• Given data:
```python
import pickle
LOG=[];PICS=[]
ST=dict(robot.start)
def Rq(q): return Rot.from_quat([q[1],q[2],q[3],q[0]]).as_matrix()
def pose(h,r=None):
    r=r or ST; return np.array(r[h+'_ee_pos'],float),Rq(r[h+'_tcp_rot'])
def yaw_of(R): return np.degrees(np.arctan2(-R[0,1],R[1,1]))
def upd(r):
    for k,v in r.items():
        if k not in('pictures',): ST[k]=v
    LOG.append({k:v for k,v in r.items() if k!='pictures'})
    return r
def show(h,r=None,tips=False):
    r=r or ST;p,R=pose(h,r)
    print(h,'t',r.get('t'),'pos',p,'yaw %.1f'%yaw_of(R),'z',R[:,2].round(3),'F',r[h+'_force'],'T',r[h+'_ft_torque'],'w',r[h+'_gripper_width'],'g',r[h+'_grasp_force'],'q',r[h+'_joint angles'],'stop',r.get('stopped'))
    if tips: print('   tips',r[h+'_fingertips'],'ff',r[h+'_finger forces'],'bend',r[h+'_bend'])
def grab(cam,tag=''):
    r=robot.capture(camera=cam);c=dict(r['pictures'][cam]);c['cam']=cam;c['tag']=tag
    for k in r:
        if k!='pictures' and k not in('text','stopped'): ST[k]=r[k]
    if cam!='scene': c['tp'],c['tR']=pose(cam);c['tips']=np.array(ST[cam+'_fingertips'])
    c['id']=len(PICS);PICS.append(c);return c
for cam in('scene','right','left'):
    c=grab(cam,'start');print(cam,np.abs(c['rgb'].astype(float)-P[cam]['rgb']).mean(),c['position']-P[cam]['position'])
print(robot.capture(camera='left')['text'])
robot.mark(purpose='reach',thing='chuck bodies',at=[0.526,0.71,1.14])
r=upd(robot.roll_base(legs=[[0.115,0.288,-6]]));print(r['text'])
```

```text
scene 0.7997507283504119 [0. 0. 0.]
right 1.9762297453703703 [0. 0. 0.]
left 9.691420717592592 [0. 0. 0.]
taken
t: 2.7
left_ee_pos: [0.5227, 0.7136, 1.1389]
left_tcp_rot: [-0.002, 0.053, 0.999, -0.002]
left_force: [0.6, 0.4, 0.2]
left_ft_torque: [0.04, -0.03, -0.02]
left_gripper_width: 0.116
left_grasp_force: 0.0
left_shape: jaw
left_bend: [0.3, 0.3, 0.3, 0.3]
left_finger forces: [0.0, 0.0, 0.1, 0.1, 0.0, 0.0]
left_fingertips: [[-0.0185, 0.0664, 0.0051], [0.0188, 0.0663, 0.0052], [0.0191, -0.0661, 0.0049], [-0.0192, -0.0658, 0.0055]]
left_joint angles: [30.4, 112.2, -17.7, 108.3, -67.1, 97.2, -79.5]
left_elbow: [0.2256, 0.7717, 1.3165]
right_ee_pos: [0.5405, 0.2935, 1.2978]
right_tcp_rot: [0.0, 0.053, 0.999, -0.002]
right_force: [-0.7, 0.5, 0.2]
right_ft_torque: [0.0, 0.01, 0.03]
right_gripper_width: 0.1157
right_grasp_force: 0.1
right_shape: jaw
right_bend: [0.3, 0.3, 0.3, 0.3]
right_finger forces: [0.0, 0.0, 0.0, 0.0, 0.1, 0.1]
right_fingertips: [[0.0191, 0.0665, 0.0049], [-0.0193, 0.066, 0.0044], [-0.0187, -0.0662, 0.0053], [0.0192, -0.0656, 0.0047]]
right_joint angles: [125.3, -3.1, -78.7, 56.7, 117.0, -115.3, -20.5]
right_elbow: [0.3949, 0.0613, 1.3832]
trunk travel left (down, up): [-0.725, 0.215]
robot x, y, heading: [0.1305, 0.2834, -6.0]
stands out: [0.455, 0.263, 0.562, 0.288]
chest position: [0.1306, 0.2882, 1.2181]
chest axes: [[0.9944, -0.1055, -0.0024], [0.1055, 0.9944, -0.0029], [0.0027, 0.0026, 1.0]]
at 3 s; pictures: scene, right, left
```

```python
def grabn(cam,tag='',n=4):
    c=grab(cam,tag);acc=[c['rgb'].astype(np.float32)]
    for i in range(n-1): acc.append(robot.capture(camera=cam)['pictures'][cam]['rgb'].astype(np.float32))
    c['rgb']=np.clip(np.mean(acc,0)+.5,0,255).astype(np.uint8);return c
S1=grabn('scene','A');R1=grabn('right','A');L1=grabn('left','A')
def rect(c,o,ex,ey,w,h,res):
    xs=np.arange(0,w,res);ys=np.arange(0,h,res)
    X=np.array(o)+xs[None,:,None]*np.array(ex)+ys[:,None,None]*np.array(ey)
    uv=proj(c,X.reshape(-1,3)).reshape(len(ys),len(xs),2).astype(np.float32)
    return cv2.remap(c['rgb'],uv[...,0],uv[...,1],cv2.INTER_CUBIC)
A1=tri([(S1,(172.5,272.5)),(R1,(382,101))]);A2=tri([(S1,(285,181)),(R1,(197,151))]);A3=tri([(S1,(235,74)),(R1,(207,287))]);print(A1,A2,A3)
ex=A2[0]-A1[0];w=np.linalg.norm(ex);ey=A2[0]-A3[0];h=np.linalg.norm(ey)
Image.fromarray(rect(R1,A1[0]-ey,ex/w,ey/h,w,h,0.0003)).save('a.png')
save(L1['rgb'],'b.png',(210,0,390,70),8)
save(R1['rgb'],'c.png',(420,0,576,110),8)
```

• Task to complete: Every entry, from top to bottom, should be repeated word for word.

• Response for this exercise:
```python
import pickle
LOG=[];PICS=[]
ST=dict(robot.start)
def Rq(q): return Rot.from_quat([q[1],q[2],q[3],q[0]]).as_matrix()
def pose(h,r=None):
    r=r or ST; return np.array(r[h+'_ee_pos'],float),Rq(r[h+'_tcp_rot'])
def yaw_of(R): return np.degrees(np.arctan2(-R[0,1],R[1,1]))
def upd(r):
    for k,v in r.items():
        if k not in('pictures',): ST[k]=v
    LOG.append({k:v for k,v in r.items() if k!='pictures'})
    return r
def show(h,r=None,tips=False):
    r=r or ST;p,R=pose(h,r)
    print(h,'t',r.get('t'),'pos',p,'yaw %.1f'%yaw_of(R),'z',R[:,2].round(3),'F',r[h+'_force'],'T',r[h+'_ft_torque'],'w',r[h+'_gripper_width'],'g',r[h+'_grasp_force'],'q',r[h+'_joint angles'],'stop',r.get('stopped'))
    if tips: print('   tips',r[h+'_fingertips'],'ff',r[h+'_finger forces'],'bend',r[h+'_bend'])
def grab(cam,tag=''):
    r=robot.capture(camera=cam);c=dict(r['pictures'][cam]);c['cam']=cam;c['tag']=tag
    for k in r:
        if k!='pictures' and k not in('text','stopped'): ST[k]=r[k]
    if cam!='scene': c['tp'],c['tR']=pose(cam);c['tips']=np.array(ST[cam+'_fingertips'])
    c['id']=len(PICS);PICS.append(c);return c
for cam in('scene','right','left'):
    c=grab(cam,'start');print(cam,np.abs(c['rgb'].astype(float)-P[cam]['rgb']).mean(),c['position']-P[cam]['position'])
print(robot.capture(camera='left')['text'])
robot.mark(purpose='reach',thing='chuck bodies',at=[0.526,0.71,1.14])
r=upd(robot.roll_base(legs=[[0.115,0.288,-6]]));print(r['text'])
```

```text
scene 0.7997507283504119 [0. 0. 0.]
right 1.9762297453703703 [0. 0. 0.]
left 9.691420717592592 [0. 0. 0.]
taken
t: 2.7
left_ee_pos: [0.5227, 0.7136, 1.1389]
left_tcp_rot: [-0.002, 0.053, 0.999, -0.002]
left_force: [0.6, 0.4, 0.2]
left_ft_torque: [0.04, -0.03, -0.02]
left_gripper_width: 0.116
left_grasp_force: 0.0
left_shape: jaw
left_bend: [0.3, 0.3, 0.3, 0.3]
left_finger forces: [0.0, 0.0, 0.1, 0.1, 0.0, 0.0]
left_fingertips: [[-0.0185, 0.0664, 0.0051], [0.0188, 0.0663, 0.0052], [0.0191, -0.0661, 0.0049], [-0.0192, -0.0658, 0.0055]]
left_joint angles: [30.4, 112.2, -17.7, 108.3, -67.1, 97.2, -79.5]
left_elbow: [0.2256, 0.7717, 1.3165]
right_ee_pos: [0.5405, 0.2935, 1.2978]
right_tcp_rot: [0.0, 0.053, 0.999, -0.002]
right_force: [-0.7, 0.5, 0.2]
right_ft_torque: [0.0, 0.01, 0.03]
right_gripper_width: 0.1157
right_grasp_force: 0.1
right_shape: jaw
right_bend: [0.3, 0.3, 0.3, 0.3]
right_finger forces: [0.0, 0.0, 0.0, 0.0, 0.1, 0.1]
right_fingertips: [[0.0191, 0.0665, 0.0049], [-0.0193, 0.066, 0.0044], [-0.0187, -0.0662, 0.0053], [0.0192, -0.0656, 0.0047]]
right_joint angles: [125.3, -3.1, -78.7, 56.7, 117.0, -115.3, -20.5]
right_elbow: [0.3949, 0.0613, 1.3832]
trunk travel left (down, up): [-0.725, 0.215]
robot x, y, heading: [0.1305, 0.2834, -6.0]
stands out: [0.455, 0.263, 0.562, 0.288]
chest position: [0.1306, 0.2882, 1.2181]
chest axes: [[0.9944, -0.1055, -0.0024], [0.1055, 0.9944, -0.0029], [0.0027, 0.0026, 1.0]]
at 3 s; pictures: scene, right, left
```

```python
def grabn(cam,tag='',n=4):
    c=grab(cam,tag);acc=[c['rgb'].astype(np.float32)]
    for i in range(n-1): acc.append(robot.capture(camera=cam)['pictures'][cam]['rgb'].astype(np.float32))
    c['rgb']=np.clip(np.mean(acc,0)+.5,0,255).astype(np.uint8);return c
S1=grabn('scene','A');R1=grabn('right','A');L1=grabn('left','A')
def rect(c,o,ex,ey,w,h,res):
    xs=np.arange(0,w,res);ys=np.arange(0,h,res)
    X=np.array(o)+xs[None,:,None]*np.array(ex)+ys[:,None,None]*np.array(ey)
    uv=proj(c,X.reshape(-1,3)).reshape(len(ys),len(xs),2).astype(np.float32)
    return cv2.remap(c['rgb'],uv[...,0],uv[...,1],cv2.INTER_CUBIC)
A1=tri([(S1,(172.5,272.5)),(R1,(382,101))]);A2=tri([(S1,(285,181)),(R1,(197,151))]);A3=tri([(S1,(235,74)),(R1,(207,287))]);print(A1,A2,A3)
ex=A2[0]-A1[0];w=np.linalg.norm(ex);ey=A2[0]-A3[0];h=np.linalg.norm(ey)
Image.fromarray(rect(R1,A1[0]-ey,ex/w,ey/h,w,h,0.0003)).save('a.png')
save(L1['rgb'],'b.png',(210,0,390,70),8)
save(R1['rgb'],'c.png',(420,0,576,110),8)
```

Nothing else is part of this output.